Bombarda nicastrese (XV sec.)

Mi riferisco all’eccezionalità di Neocastrum, la cui storia è superlativa nel dedalo di tante delle sue vie.

Mi si permetta di dire di essa ciò che penso anche di tutta la realtà lametina, oggi, sempre più pigra per tanta disattenzione politica, o amministrazione commissariale, da vivere immeritatamente una situazione limbica.

Per smuoverla, mi verrebbe d’aggiungere: “Ci vorrebbero proprio delle cannonate”. Così potrebbe tuonare un Accademico della Crusca, innocuamente e senza bombe a mano, nella voce di una sola parola, che è quella del Dizionario!

Bombarda nicastrese (XV sec.)
Bombarda nicastrese (XV sec.) – Museo Archeologico Lametino

La bombarda nicastrese, entrando nell’argomento, era un pezzo d’artiglieria a retrocarica in ferro: “tromba” era detta la parte anteriore, “cannone, o coda o mascolo” quella posteriore.
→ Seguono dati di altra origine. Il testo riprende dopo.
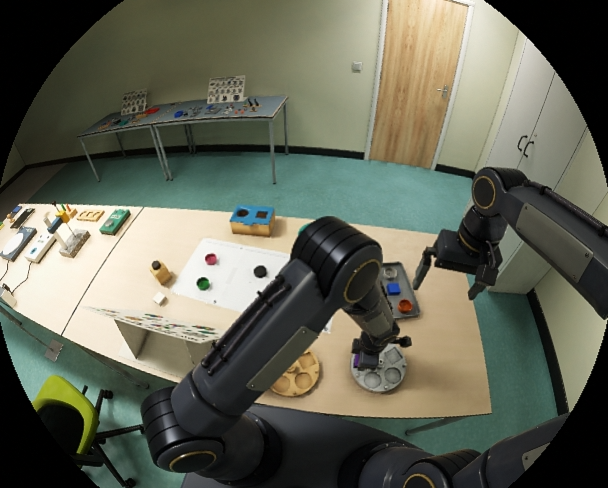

Praticamente, ad occhio nudo, una bocca di fuoco capace di mitragliare palle di pietre, per farla breve! O come avrebbe detto uno storico:

Bombarde che saettano pallotte di ferro con fuoco
(G. Villani)

[La prima volta che s’incontra questo mezzo bellico in documenti italiani è in una cronaca di Brescia dell’anno 1311 di Bartolomeo da Ferrara (Muratori, Rer. Ital. Script., XXIV, col. 722) e Giovanni Villani usò la parola bombarda a proposito delle armi da fuoco che gli Inglesi misero in campo per la prima volta alla battaglia di Crécy nel 1346].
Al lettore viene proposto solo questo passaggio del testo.